The standard Multibind object is used to solve the graph at one point in concentration space.

import multibind as mb

concentrations = {'Na': 0.150}

c = mb.Multibind()
c.read_graph("examples/input/4-state-diamond/graph.csv",comment="#")
c.read_states("examples/input/4-state-diamond/states.csv")
c.concentrations = concentrations
c.build_cycle(pH=7)
c.MLE(svd=True) 
# compute the effective energy difference between two macrostates
# if you are unsure of the values to pass to the function, look
# at either your state file or the contents of c.states
c.effective_energy_difference("N_protons",1,2)

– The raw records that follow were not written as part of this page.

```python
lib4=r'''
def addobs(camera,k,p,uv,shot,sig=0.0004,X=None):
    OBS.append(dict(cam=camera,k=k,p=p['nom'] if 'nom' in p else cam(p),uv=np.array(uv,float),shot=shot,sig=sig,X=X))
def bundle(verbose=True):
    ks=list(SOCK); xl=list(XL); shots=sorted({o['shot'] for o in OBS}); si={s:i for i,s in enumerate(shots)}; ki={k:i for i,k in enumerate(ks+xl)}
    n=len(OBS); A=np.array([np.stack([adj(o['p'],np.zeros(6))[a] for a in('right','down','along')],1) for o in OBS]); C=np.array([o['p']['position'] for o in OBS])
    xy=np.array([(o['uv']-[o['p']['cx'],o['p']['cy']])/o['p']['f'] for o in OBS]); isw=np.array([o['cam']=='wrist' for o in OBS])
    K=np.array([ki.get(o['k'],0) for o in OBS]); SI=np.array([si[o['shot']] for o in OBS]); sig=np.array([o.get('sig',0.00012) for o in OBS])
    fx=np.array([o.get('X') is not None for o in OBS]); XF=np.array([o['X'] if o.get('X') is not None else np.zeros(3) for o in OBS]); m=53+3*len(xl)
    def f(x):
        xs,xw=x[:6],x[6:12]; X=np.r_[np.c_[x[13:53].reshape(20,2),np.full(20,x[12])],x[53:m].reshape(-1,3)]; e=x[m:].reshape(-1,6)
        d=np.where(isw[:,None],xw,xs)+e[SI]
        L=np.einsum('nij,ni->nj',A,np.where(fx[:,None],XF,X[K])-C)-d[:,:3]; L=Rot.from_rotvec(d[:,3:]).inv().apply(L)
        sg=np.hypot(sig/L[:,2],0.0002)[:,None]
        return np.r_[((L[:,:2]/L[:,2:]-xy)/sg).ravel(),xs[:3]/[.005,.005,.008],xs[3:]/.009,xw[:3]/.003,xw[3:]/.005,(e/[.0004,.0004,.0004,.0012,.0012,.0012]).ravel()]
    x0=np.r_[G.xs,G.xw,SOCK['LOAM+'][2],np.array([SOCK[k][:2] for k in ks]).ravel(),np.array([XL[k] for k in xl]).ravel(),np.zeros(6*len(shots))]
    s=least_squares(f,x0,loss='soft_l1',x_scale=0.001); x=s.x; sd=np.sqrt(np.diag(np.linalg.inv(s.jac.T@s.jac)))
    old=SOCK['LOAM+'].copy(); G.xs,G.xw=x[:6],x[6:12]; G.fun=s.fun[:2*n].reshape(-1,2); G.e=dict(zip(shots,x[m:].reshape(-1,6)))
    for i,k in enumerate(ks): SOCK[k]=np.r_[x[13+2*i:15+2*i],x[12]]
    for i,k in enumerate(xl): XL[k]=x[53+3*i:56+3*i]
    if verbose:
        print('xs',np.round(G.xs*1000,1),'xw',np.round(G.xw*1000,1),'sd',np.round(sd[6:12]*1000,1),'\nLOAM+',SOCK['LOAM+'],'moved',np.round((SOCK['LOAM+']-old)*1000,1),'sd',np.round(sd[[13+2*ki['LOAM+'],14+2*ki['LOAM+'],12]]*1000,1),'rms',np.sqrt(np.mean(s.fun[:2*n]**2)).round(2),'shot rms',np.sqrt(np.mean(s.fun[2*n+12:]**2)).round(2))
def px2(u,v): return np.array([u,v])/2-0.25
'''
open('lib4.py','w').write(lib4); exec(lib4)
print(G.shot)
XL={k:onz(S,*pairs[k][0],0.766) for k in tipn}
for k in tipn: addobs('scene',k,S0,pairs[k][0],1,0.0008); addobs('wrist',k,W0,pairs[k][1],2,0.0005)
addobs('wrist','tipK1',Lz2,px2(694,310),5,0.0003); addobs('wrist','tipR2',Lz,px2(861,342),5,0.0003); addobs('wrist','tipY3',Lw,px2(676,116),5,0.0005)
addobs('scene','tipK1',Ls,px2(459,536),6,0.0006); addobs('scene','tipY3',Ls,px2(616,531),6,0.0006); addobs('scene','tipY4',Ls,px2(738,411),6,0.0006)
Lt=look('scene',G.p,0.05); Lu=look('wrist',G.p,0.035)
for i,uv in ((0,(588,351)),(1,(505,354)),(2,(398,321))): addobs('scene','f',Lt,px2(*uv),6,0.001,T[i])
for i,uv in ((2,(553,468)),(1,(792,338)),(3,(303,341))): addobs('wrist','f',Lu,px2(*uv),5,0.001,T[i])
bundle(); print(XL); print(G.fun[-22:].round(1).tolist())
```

The MultibindScanner can be used to scan across a bunch of concentrations.

import multibind as mb

state_file = 'examples/input/4-state-diamond/states.csv'
graph_file = 'examples/input/4-state-diamond/graph.csv'

scanner = mb.MultibindScanner(state_file, graph_file, comment_char='#')

concentrations = {'H+': [7, 8, 9], 'Na+': [0.200, 0.150, 0.100]}
# This will MLE calculations across 9 points in concentration space
# the results will be in an xarray Dataset that can be accessed with
# scanner.results
scanner.run(concentrations, svd=True)

Citation

When using multibind in published works, please cite the following preprint:

Kenney, Ian Michael, and Oliver Beckstein. Thermodynamically Consistent Determination of Free Energies and Rates in Kinetic Cycle Models. Biophysical Reports 3 (2023), 100120. doi:10.1016/j.bpr.2023.100120.